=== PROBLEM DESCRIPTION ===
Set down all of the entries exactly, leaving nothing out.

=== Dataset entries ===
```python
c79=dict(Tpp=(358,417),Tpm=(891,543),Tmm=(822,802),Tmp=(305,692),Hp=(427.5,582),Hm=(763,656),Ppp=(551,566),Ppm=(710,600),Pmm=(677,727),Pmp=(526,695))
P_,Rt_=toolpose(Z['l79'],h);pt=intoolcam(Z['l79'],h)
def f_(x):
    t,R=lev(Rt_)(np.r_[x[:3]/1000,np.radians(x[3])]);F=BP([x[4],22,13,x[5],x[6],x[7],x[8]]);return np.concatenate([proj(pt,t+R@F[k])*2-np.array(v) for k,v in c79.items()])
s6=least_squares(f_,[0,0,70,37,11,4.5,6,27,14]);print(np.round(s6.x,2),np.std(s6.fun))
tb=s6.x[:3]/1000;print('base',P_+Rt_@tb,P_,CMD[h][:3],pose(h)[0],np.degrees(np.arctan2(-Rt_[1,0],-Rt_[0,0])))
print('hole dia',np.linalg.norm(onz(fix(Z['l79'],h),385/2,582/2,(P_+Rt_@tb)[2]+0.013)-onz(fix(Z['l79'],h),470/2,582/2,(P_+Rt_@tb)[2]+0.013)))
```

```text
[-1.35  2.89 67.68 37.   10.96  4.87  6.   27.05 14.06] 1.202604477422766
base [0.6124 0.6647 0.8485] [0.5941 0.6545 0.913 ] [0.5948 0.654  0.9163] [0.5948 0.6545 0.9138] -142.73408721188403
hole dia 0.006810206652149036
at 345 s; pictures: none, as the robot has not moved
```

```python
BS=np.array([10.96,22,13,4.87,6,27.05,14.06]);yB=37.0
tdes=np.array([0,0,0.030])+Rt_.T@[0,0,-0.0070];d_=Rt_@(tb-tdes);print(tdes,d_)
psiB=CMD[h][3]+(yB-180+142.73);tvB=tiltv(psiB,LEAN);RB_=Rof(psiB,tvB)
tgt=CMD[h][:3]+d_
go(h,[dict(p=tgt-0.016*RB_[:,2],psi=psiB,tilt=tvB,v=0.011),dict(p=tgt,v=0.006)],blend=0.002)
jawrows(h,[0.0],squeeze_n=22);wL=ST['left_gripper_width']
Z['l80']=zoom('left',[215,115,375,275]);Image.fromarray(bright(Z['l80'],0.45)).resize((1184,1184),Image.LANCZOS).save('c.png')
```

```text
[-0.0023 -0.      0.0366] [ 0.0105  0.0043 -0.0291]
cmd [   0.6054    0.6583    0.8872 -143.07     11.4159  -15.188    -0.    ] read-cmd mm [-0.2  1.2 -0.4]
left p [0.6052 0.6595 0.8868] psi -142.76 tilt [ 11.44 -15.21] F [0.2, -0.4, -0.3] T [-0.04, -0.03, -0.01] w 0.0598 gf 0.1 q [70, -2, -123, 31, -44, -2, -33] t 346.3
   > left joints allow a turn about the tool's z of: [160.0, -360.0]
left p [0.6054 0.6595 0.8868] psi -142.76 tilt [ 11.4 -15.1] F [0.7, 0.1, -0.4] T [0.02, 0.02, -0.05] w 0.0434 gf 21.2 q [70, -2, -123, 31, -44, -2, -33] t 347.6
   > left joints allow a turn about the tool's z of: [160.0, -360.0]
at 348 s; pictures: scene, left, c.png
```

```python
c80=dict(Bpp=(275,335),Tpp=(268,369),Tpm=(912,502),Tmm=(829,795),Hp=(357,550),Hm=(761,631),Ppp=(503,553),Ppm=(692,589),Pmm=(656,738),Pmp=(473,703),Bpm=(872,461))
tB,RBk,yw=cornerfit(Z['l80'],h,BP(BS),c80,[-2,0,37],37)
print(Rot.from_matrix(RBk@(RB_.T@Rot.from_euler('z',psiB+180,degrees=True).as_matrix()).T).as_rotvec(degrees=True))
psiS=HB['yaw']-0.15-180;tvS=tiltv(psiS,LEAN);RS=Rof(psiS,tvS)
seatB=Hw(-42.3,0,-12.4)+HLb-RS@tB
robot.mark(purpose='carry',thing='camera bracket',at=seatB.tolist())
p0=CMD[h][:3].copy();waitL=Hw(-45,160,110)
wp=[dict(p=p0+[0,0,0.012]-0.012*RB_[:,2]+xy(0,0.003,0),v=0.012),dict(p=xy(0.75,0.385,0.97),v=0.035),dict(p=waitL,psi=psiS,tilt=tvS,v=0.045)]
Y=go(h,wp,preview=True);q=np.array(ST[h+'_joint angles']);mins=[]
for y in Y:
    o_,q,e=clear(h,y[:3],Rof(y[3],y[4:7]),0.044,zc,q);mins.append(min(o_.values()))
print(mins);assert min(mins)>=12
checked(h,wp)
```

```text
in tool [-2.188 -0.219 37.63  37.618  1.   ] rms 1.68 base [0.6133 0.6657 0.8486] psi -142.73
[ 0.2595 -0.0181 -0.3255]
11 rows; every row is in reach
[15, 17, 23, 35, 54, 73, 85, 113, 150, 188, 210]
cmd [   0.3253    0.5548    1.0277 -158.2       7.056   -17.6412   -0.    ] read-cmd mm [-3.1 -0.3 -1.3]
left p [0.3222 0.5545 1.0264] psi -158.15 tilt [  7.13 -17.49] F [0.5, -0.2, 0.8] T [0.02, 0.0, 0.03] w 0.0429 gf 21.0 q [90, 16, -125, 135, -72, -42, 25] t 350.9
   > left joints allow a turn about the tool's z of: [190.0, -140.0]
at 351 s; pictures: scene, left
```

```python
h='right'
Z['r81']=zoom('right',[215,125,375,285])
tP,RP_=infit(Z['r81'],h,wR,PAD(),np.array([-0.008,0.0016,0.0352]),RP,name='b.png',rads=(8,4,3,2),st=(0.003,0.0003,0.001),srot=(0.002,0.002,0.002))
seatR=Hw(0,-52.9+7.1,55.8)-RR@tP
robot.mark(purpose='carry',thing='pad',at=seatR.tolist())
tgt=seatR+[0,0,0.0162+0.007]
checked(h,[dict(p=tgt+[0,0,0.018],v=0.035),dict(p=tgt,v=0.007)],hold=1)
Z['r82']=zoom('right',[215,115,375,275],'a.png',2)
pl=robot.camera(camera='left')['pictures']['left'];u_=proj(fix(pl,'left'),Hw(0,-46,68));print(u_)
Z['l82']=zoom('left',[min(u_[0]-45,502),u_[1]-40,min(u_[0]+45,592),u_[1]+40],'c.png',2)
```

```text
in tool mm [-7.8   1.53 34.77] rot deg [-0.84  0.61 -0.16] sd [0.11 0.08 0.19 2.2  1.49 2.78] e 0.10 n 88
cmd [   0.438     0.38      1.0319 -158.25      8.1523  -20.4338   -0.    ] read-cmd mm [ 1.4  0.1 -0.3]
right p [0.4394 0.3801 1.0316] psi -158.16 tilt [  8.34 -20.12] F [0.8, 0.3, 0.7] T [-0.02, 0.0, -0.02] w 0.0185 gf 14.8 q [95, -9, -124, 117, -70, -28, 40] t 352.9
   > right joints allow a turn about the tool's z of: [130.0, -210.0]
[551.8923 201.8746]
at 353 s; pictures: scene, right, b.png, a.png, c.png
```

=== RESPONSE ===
```python
c79=dict(Tpp=(358,417),Tpm=(891,543),Tmm=(822,802),Tmp=(305,692),Hp=(427.5,582),Hm=(763,656),Ppp=(551,566),Ppm=(710,600),Pmm=(677,727),Pmp=(526,695))
P_,Rt_=toolpose(Z['l79'],h);pt=intoolcam(Z['l79'],h)
def f_(x):
    t,R=lev(Rt_)(np.r_[x[:3]/1000,np.radians(x[3])]);F=BP([x[4],22,13,x[5],x[6],x[7],x[8]]);return np.concatenate([proj(pt,t+R@F[k])*2-np.array(v) for k,v in c79.items()])
s6=least_squares(f_,[0,0,70,37,11,4.5,6,27,14]);print(np.round(s6.x,2),np.std(s6.fun))
tb=s6.x[:3]/1000;print('base',P_+Rt_@tb,P_,CMD[h][:3],pose(h)[0],np.degrees(np.arctan2(-Rt_[1,0],-Rt_[0,0])))
print('hole dia',np.linalg.norm(onz(fix(Z['l79'],h),385/2,582/2,(P_+Rt_@tb)[2]+0.013)-onz(fix(Z['l79'],h),470/2,582/2,(P_+Rt_@tb)[2]+0.013)))
```

```text
[-1.35  2.89 67.68 37.   10.96  4.87  6.   27.05 14.06] 1.202604477422766
base [0.6124 0.6647 0.8485] [0.5941 0.6545 0.913 ] [0.5948 0.654  0.9163] [0.5948 0.6545 0.9138] -142.73408721188403
hole dia 0.006810206652149036
at 345 s; pictures: none, as the robot has not moved
```

```python
BS=np.array([10.96,22,13,4.87,6,27.05,14.06]);yB=37.0
tdes=np.array([0,0,0.030])+Rt_.T@[0,0,-0.0070];d_=Rt_@(tb-tdes);print(tdes,d_)
psiB=CMD[h][3]+(yB-180+142.73);tvB=tiltv(psiB,LEAN);RB_=Rof(psiB,tvB)
tgt=CMD[h][:3]+d_
go(h,[dict(p=tgt-0.016*RB_[:,2],psi=psiB,tilt=tvB,v=0.011),dict(p=tgt,v=0.006)],blend=0.002)
jawrows(h,[0.0],squeeze_n=22);wL=ST['left_gripper_width']
Z['l80']=zoom('left',[215,115,375,275]);Image.fromarray(bright(Z['l80'],0.45)).resize((1184,1184),Image.LANCZOS).save('c.png')
```

```text
[-0.0023 -0.      0.0366] [ 0.0105  0.0043 -0.0291]
cmd [   0.6054    0.6583    0.8872 -143.07     11.4159  -15.188    -0.    ] read-cmd mm [-0.2  1.2 -0.4]
left p [0.6052 0.6595 0.8868] psi -142.76 tilt [ 11.44 -15.21] F [0.2, -0.4, -0.3] T [-0.04, -0.03, -0.01] w 0.0598 gf 0.1 q [70, -2, -123, 31, -44, -2, -33] t 346.3
   > left joints allow a turn about the tool's z of: [160.0, -360.0]
left p [0.6054 0.6595 0.8868] psi -142.76 tilt [ 11.4 -15.1] F [0.7, 0.1, -0.4] T [0.02, 0.02, -0.05] w 0.0434 gf 21.2 q [70, -2, -123, 31, -44, -2, -33] t 347.6
   > left joints allow a turn about the tool's z of: [160.0, -360.0]
at 348 s; pictures: scene, left, c.png
```

```python
c80=dict(Bpp=(275,335),Tpp=(268,369),Tpm=(912,502),Tmm=(829,795),Hp=(357,550),Hm=(761,631),Ppp=(503,553),Ppm=(692,589),Pmm=(656,738),Pmp=(473,703),Bpm=(872,461))
tB,RBk,yw=cornerfit(Z['l80'],h,BP(BS),c80,[-2,0,37],37)
print(Rot.from_matrix(RBk@(RB_.T@Rot.from_euler('z',psiB+180,degrees=True).as_matrix()).T).as_rotvec(degrees=True))
psiS=HB['yaw']-0.15-180;tvS=tiltv(psiS,LEAN);RS=Rof(psiS,tvS)
seatB=Hw(-42.3,0,-12.4)+HLb-RS@tB
robot.mark(purpose='carry',thing='camera bracket',at=seatB.tolist())
p0=CMD[h][:3].copy();waitL=Hw(-45,160,110)
wp=[dict(p=p0+[0,0,0.012]-0.012*RB_[:,2]+xy(0,0.003,0),v=0.012),dict(p=xy(0.75,0.385,0.97),v=0.035),dict(p=waitL,psi=psiS,tilt=tvS,v=0.045)]
Y=go(h,wp,preview=True);q=np.array(ST[h+'_joint angles']);mins=[]
for y in Y:
    o_,q,e=clear(h,y[:3],Rof(y[3],y[4:7]),0.044,zc,q);mins.append(min(o_.values()))
print(mins);assert min(mins)>=12
checked(h,wp)
```

```text
in tool [-2.188 -0.219 37.63  37.618  1.   ] rms 1.68 base [0.6133 0.6657 0.8486] psi -142.73
[ 0.2595 -0.0181 -0.3255]
11 rows; every row is in reach
[15, 17, 23, 35, 54, 73, 85, 113, 150, 188, 210]
cmd [   0.3253    0.5548    1.0277 -158.2       7.056   -17.6412   -0.    ] read-cmd mm [-3.1 -0.3 -1.3]
left p [0.3222 0.5545 1.0264] psi -158.15 tilt [  7.13 -17.49] F [0.5, -0.2, 0.8] T [0.02, 0.0, 0.03] w 0.0429 gf 21.0 q [90, 16, -125, 135, -72, -42, 25] t 350.9
   > left joints allow a turn about the tool's z of: [190.0, -140.0]
at 351 s; pictures: scene, left
```

```python
h='right'
Z['r81']=zoom('right',[215,125,375,285])
tP,RP_=infit(Z['r81'],h,wR,PAD(),np.array([-0.008,0.0016,0.0352]),RP,name='b.png',rads=(8,4,3,2),st=(0.003,0.0003,0.001),srot=(0.002,0.002,0.002))
seatR=Hw(0,-52.9+7.1,55.8)-RR@tP
robot.mark(purpose='carry',thing='pad',at=seatR.tolist())
tgt=seatR+[0,0,0.0162+0.007]
checked(h,[dict(p=tgt+[0,0,0.018],v=0.035),dict(p=tgt,v=0.007)],hold=1)
Z['r82']=zoom('right',[215,115,375,275],'a.png',2)
pl=robot.camera(camera='left')['pictures']['left'];u_=proj(fix(pl,'left'),Hw(0,-46,68));print(u_)
Z['l82']=zoom('left',[min(u_[0]-45,502),u_[1]-40,min(u_[0]+45,592),u_[1]+40],'c.png',2)
```

```text
in tool mm [-7.8   1.53 34.77] rot deg [-0.84  0.61 -0.16] sd [0.11 0.08 0.19 2.2  1.49 2.78] e 0.10 n 88
cmd [   0.438     0.38      1.0319 -158.25      8.1523  -20.4338   -0.    ] read-cmd mm [ 1.4  0.1 -0.3]
right p [0.4394 0.3801 1.0316] psi -158.16 tilt [  8.34 -20.12] F [0.8, 0.3, 0.7] T [-0.02, 0.0, -0.02] w 0.0185 gf 14.8 q [95, -9, -124, 117, -70, -28, 40] t 352.9
   > right joints allow a turn about the tool's z of: [130.0, -210.0]
[551.8923 201.8746]
at 353 s; pictures: scene, right, b.png, a.png, c.png
```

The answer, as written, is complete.